А потом я сел в старенькую, видавшую виды «Ладу», и друг мой Колька, чертыхаясь, завел мотор, и мы поехали домой.
– Все нормально? – спросил второй мой друг Андрей.
– Я ни о чем не жалею…
– И даже о том, что Она не осталась тут?
– Так надо, – ответил я. – Ничего не поделаешь…
И в голове вдруг возникла эта легкая, светлая, радостная и грустная песенка великой Пиаф: «Я ни о чем не жалею…» Ни о чем!
До сих пор не жалею ни о чем.
Я полез в карман брюк за сигаретами и вдруг наткнулся на фотоаппарат, висевший на поясе.
– О, дьявол! – воскликнул я. – Забыл! Забыл сфотографироваться…
– Не переживай, – сказал Колька. – Раз не сфотался – значит, ещё встретитесь. Примета такая есть!
Нет таких примет! Тоже мне, Лука-утешитель нашелся…
– Чую: придется нам еще раз договариваться о нарушении госграницы в аэропорту города Ха, – широко улыбнулся Андрей.
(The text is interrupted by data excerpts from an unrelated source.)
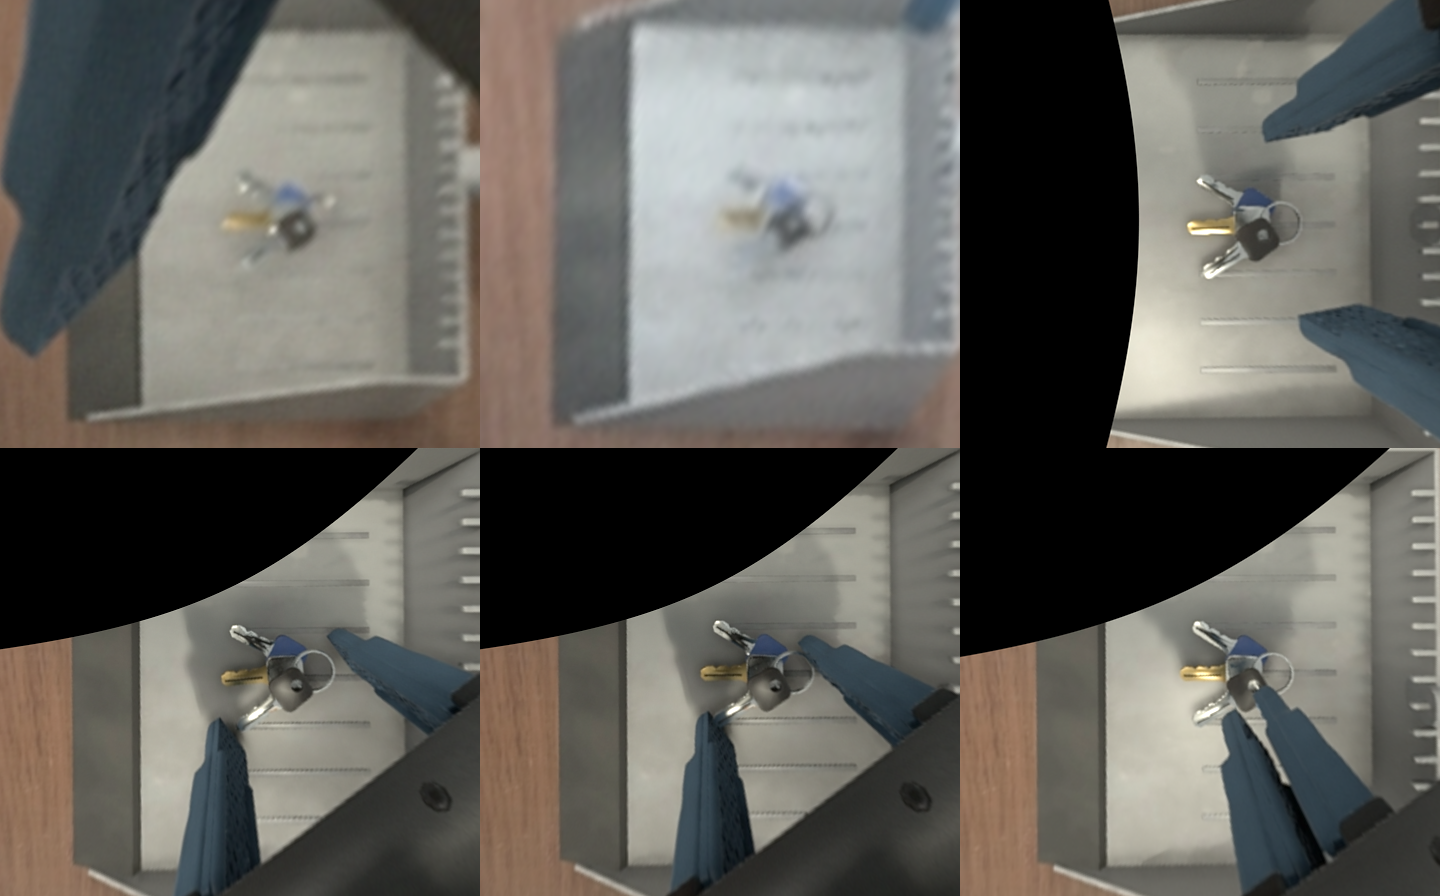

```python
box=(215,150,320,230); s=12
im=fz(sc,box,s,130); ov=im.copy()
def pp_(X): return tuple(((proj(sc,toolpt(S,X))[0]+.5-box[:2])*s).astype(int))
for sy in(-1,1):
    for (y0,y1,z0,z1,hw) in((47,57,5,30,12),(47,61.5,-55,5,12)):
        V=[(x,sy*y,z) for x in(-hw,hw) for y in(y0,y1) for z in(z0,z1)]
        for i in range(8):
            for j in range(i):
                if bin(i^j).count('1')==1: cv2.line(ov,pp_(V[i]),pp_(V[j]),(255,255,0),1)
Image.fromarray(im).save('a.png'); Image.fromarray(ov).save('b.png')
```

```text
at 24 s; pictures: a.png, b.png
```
– Эй, предсказатель Лука! – воскликнул я. – Ты бы лучше за дорогой следил, а то мы уже точно никогда ни с кем не встретимся на этом свете. О, дьявол!
«Ладу» тряхнуло на какой-то колдобине, и все мы, дружно подскочив, ударились головами о крышу, и громко рассмеялись. Друг Колька, потирая затылок, изрек:
– Что ты всё дьявола поминаешь? Чуть что – дьявол да дьявол! А он тут как тут…
В динамике потрескивал голос Клауса Мейне:
– Don’t you believe, that one thing is true,
I’m not the best, but the best for you…
А наутро в моем электронном почтовом ящике уже лежало письмо от неё. Каждую его строчку помню до сих пор:
«Я всё время думаю о тебе и нашей встрече. И корю себя: «Надо было сделать так-то… сказать то-то… посмотреть эдак…»
После того, как мы расстались, я даже думать ничего не могла. В голове – туман. Перед глазами – пелена. Я шла на ощупь, и чуть не упала. И знаешь что? Я ведь даже глаз твоих не помню – не посмотрела. Боялась? Не знаю.
Осталось ощущение полета. Общего полета. И кружилась голова…
Когда меня встретил в аэропорту муж, через час после тебя, – чуть с ума не сошла. У меня теперь в голове большой бардак (извини за грубое слово, но другого не подберу). Мне кажется – только ты не смейся! – что я изменила ему с тобой. Или наоборот: я изменяю тебе с ним? Он очень соскучился по мне. Тут, во Владивостоке, у него живет мать – ты знаешь об этом, я тебе говорила. Он потому и фирму захотел тут открыть, чтобы чаще у нее бывать. И сынуля тоже по мне соскучился. Ах, я не о том пишу!
Очень хочу увидеть тебя ещё раз. Я больше не буду говорить всякие глупости, которые ты слышал в аэропорту от меня. Но, наверно, ты понял: это защита от шока, который испытала. Соединение мечты и реальности, оказывается, всегда непросто. Люблю тебя…»
И подпись. Её подпись.
Он никому никогда не рассказывал эту историю своей любви в виртуале, вышедшей в скучный и веселый, яростный и тихий, ужасный и прекрасный, вечно меняющийся мир живых мужчин и женщин, настоящих чувств и поступков.
The Ring of Illusion?
После этой поездки в аэропорт друзья стали в шутку называть его Дьяволёнком.
Евгений и вправду проявил поистине дьявольскую изобретательность, чтобы увидеться с Нею. Ни у него, ни у Андрея с Николаем, его самых близких друзей, никаких знакомых на пограничном пункте в международном аэропорту не было, но Евгений справедливо решил, что у всех троих есть приятели, сослуживцы, соседи, а те, в свою очередь, тоже не в вакууме живут: тот, кто ищет, всегда найдет.